You Have to When You Can

By Gail Grenier Sweet ©2003

This tale is a variation on a theme — “You have to when you can.”

We spent a long weekend this January in New Orleans.  We’d been looking forward to the trip since we planned it last August.  We were to meet my brother and his family there to celebrate my niece’s 21st birthday.

Whatever could go wrong did.

First, my daughter Anna and I almost nearly missed the plane.  While Mike was parking our car in a lot and taking a shuttle back to the airport, Anna and I bumped into Menomonee Falls friend Ellen Kauth at the food court.  We got talking... and talking... and didn’t notice the time until five minutes before take-off.  Poor Mike was caught by security on the plane and didn’t know what happened to us.

Later, on the plane, Mike became nauseated and broke into a cold sweat.  I thought we had given him a heart attack by our lateness and my guilt was full-flowered.  The flight attendant and I nursed him all the way to New Orleans.

At the hotel, it was on to the Land of Nod for Mike and to Mardi Gras World for Anna and me.  Later, when my brother’s family arrived, Mike felt a little better — off and on. 

That evening, in spite of Mike’s weakened condition, he walked the mile or so to Mulate’s Cajun restaurant near the river.  The band was sawing away at some rockin’ Cajun French tunes and folks were dancing on the big wood floor.  While I ate gator, Mike nibbled a salad — all he had the courage to eat.
 
It wasn’t long before a man approached our table and asked if anyone would like to dance.   Everyone at our table pointed to me, and I popped right up --

-- And danced with a man who was at least 90 years old, and I promise you I’m not exaggerating.  He was a great leader and master of economy of (his) movement. In Cajun dancing, as in many other forms of dancing, the art is in the man leading the woman through complicated twists and turns.  He doesn’t have to move much, but he’s doing all the thinking.  She just has to follow and let her skirts swirl.

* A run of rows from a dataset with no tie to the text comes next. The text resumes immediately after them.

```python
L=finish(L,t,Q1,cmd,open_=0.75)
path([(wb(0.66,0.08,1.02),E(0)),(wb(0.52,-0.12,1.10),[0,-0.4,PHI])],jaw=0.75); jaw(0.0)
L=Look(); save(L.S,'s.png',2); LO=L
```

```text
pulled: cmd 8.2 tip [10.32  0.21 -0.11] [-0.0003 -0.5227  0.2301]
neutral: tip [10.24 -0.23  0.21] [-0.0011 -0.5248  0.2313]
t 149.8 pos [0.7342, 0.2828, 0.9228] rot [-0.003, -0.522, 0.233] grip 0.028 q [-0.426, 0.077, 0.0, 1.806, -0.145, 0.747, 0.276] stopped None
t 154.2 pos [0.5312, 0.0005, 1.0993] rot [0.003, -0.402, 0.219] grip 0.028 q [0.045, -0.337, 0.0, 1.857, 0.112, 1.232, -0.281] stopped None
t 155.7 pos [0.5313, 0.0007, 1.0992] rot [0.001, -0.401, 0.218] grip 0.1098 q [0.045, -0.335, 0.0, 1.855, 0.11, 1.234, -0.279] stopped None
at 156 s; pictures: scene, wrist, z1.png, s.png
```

And so it was.  “Grand-pepere” swirled me around the floor in a great Cajun two-step.  When the song changed, he asked, “Want to do a jitterbug?”  I said, “Sure!” and he led me again, in a Cajun version.

After that, a younger man asked me to dance.  He was probably in his early 70s.  He was a marvelous dancer and super leader.  He spun me in even more twists and turns, creating little “windows” of our arms through which we could peek at each other.

I returned sweating to the table.

My sister-in-law said, “You probably made that guy’s night.”

I said, “No, he made my night -- he’s a better dancer than Mike.”

Not long after that, Mike rallied and we danced until we were tired, then walked back to the hotel.

As the weekend progressed, the weather dipped to almost freezing.  I hadn’t brought my winter coat, so I dressed in layers and resembled a person who lives under an overpass.  After walking all day Sunday, my feet felt like two blocks of ice, like when I jumped into Lake Michigan with the Polar Bears.  Back at the hotel, I ran hot water in the bathtub and soaked until I could feel them again.

In spite of the cold, in spite of his flu symptoms, Mike continued to fight valiantly to have a good time.   He eventually graduated from salads to beans and rice, and even participated in a Cajun cooking class where we ate chicken file gumbo and pecan pie.

And so it went….  Those old men at Mulate’s kept dancing….  We kept walking through the cold….  Mike kept partying through his illness, between naps….

You have to when you can.      

The End

[This first appeared as a column in The Menomonee Falls News.]